8. Отметим еще тему обиженной девочки, которая проходит через ряд произведений Достоевского: мы встречаем ее в "Униженных и оскорбленных" (Нелли), в сне Свидригайлова перед самоубийством, в "исповеди Ставрогина", в "Вечном муже" (Лиза); тема страдающего ребенка - одна из ведущих тем "Братьев Карамазовых" (образы страдающих детей в главе "Бунт", образ Илюшечки, "дите плачет" в сне Дмитрия).

9. Есть здесь и элементы трущобного натурализма: капитан-дебошир, просящий милостыню на Невском (этот образ знаком нам по "Идиоту" и по "Подростку"), пьянство, картежная игра и драка в комнате рядом с той каморкой, где в вольтеровских креслах проводил свои ночи без сна "смешной человек", погруженный в решение последних вопросов, и где он видит свой сон о судьбе человечества.

Мы не исчерпали, конечно, всех тем "Сна смешного человека", но и этого достаточно, чтобы показать огромную идейную емкость данной разновидности мениппеи и ее соответствие тематике Достоевского.

В "Сне смешного человека" нет композиционно выраженных диалогов (кроме полувыраженного диалога с "неизвестным существом"), но вся речь рассказчика пронизана внутренним диалогом: все слова здесь обращены к себе самому, к мирозданию, к его творцу99, ко всем людям. И здесь, как в мистерии, слово звучит перед небом и перед землею, то есть перед всем миром.

Наши анализы "Бобка" и "Сна смешного человека" мы давали под углом зрения исторической поэтики жанра. Нас прежде всего интересовало, как проявляется в этих произведениях жанровая сущность мениппеи. Но в то же время мы старались также показать, как традиционные черты жанра органически сочетаются с индивидуальной неповторимостью и глубиной их использования у Достоевского.

Коснемся еще некоторых его произведений, которые по своему существу тоже близки к мениппее, но несколько иного типа и без прямого фантастического элемента.

Таков прежде всего рассказ "Кроткая". Здесь характерная для жанра острая сюжетная анакриза, с резкими контрастами, мезальянсами и моральными экспериментами, оформлена как солилоквиум. Герой рассказа говорит о себе: "Я мастер молча говорить, я всю жизнь мою проговорил молча и прожил сам с собою целые трагедии молча". Образ героя раскрыт именно через это диалогическое отношение к себе самому. И он остается почти до самого конца в полном одиночестве с самим собою и в безвыходном отчаянии. Он не признает высшего суда над собой. Он обобщает свое одиночество, универсализует его как последнее одиночество всего рода человеческого:

"Косность! О, природа!
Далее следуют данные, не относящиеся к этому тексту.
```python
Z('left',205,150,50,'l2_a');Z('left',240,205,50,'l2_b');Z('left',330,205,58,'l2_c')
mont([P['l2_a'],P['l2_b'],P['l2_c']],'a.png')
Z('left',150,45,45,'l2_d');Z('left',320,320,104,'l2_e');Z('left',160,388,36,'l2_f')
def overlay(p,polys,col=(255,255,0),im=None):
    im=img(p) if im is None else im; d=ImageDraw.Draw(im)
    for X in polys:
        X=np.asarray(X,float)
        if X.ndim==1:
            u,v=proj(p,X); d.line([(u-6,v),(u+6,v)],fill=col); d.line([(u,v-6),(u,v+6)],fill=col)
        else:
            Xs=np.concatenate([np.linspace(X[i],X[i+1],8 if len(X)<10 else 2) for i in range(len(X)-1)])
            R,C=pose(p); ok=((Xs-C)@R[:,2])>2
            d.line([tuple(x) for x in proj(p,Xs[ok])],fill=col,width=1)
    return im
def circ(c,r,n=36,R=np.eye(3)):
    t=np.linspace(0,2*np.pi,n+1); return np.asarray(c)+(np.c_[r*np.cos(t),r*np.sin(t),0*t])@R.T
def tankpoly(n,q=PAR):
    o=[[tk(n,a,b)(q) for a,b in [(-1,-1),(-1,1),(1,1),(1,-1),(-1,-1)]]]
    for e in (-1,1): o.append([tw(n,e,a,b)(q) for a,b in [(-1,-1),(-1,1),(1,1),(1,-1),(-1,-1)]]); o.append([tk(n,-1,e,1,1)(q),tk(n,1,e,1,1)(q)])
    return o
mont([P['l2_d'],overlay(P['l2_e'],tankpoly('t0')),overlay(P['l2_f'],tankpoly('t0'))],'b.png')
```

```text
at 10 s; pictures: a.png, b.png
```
Люди на земле одни - вот беда!... Все мертво, и всюду мертвецы. Одни только люди, а кругом них молчание - вот земля!"

"Записки из подполья" (1864). Они построены как диатриба (беседа с отсутствующим собеседником), насыщены открытой и скрытой полемикой и включают существенные элементы исповеди. Во вторую часть введен рассказ с острой анакризой. В "Записках из подполья" мы найдем и другие знакомые нам признаки мениппеи: острые диалогические синкризы, фамильяризацию и профанацию, трущобный натурализм и т. п. Произведение это также характеризуется исключительной идейной емкостью: почти все темы и идеи последующего творчества Достоевского уже намечены здесь в упрощенно-обнаженной форме. На словесном стиле этого произведения мы остановимся в следующей главе.

Коснемся еще одного произведения Достоевского с очень характерным названием - "Скверный анекдот" (1862). Этот глубоко карнавализованный рассказ тоже близок к мениппее (но к мениппее варроновского типа). Идейной завязкой служит спор трех генералов на именинном вечере. Затем герой рассказа (один из трех) для испытания своей либерально-гуманной идеи приходит на свадебную пирушку к своему подчиненному самого низшего ранга, причем по неопытности (он человек непьющий) напивается пьян. Все здесь построено на крайней неуместности и скандальности всего происходящего. Все здесь полно резких карнавальных контрастов, мезальянсов, амбивалентности, снижений и развенчаний. Есть здесь и элемент довольно жестокого морального экспериментирования. Мы не касаемся здесь, конечно, той глубокой социально-философской идеи, которая есть в этом произведении и которая до сих пор еще недостаточно оценена. Тон рассказа нарочито зыбкий, двусмысленный и издевательский, пронизанный элементами скрытой социально-политической и литературной полемики.